Tra i leader non ne rimane quasi nessuno. Silvio Berlusconi e Walter Veltroni restano al palo con i loro quattro e cinque ingressi in Parlamento. Si salva invece il premier, Romano Prodi, eletto nel 1996 e poi nel 2006.L'altra eccezione è Enrico Letta, attualmente al secondo mandato. Il più navigato tra i segretari di partito è Clemente Mastella (Udeur) con ben nove conferme. Subito dopo, Gianfranco Fini (An) con sette. Caso a sè quello di Lorenzo Cesa, guida dell'Udc,che nel 2006 si è seduto per la prima volta a Montecitorio. Con la "legge Grillo", gli stessi presidenti delle Camere sono esclusi: Franco Marini, infatti, è già a quota cinque, Fausto Bertinotti "solo" a quattro.

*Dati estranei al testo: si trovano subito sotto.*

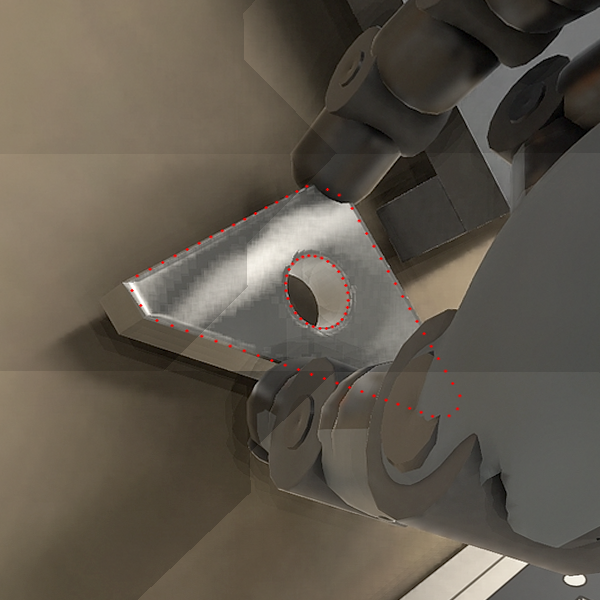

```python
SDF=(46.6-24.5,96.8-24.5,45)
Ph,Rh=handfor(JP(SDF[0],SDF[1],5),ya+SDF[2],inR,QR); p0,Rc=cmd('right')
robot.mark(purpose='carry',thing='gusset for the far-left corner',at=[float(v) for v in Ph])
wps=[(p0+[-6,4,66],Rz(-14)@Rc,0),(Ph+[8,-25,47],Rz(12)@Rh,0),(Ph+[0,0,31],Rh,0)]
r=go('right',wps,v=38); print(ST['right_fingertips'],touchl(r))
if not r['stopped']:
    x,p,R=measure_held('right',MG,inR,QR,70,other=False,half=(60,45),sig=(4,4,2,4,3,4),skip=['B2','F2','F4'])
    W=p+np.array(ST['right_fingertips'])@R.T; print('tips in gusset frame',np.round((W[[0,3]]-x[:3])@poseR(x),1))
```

Il veterano del Parlamento, escludendo i senatori a vita (Giulio Andreotti, sempre presente dalla Costituente, ed Emilio Colombo che ha mancato solo due mandati), è l'ex segretario della Dc, Ciriaco De Mita che può vantare 11 elezioni. Trai
recordmen del Palazzo vanno ricordati il senatore Armando Cossutta (Pcdi), Mirko Tremaglia (An) e Angelo Sanza (Fi), tutti a quota dieci.
Non si placano intanto le polemiche politiche dopo il V-Day di sabato scorso. Da rilevare la tenue apertura di Bertinotti verso la manifestazione organizzata da Grillo che, secondo il presidente della Camera, «ha riempito un vuoto». Certo, ha osservato la terza carica dello Stato, «non sempre i materiali che riempono il vuoto sono eccellenti, ma non possiamo prendercela con chi li riempie». Presa d'atto dell'ondata di antipolitica dal leader Ds, Piero Fassino, che invita tutti alla riflessione. Molte dure sono state invece le parole di Pier Ferdinando Casini (Udc): «Solo una classe politica senza ideali e priva di serie motivazioni può scodinzolare dietro Beppe Grillo». Differente è l'analisi di Fabrizio Cicchitto (Fi), che vede nella riduzione dei privilegi dei politici la risposta alla disillusione della piazza: «Per togliere pretesti ad una campagna dai contenuti assai inquietanti, i costi della politica vanno ridotti».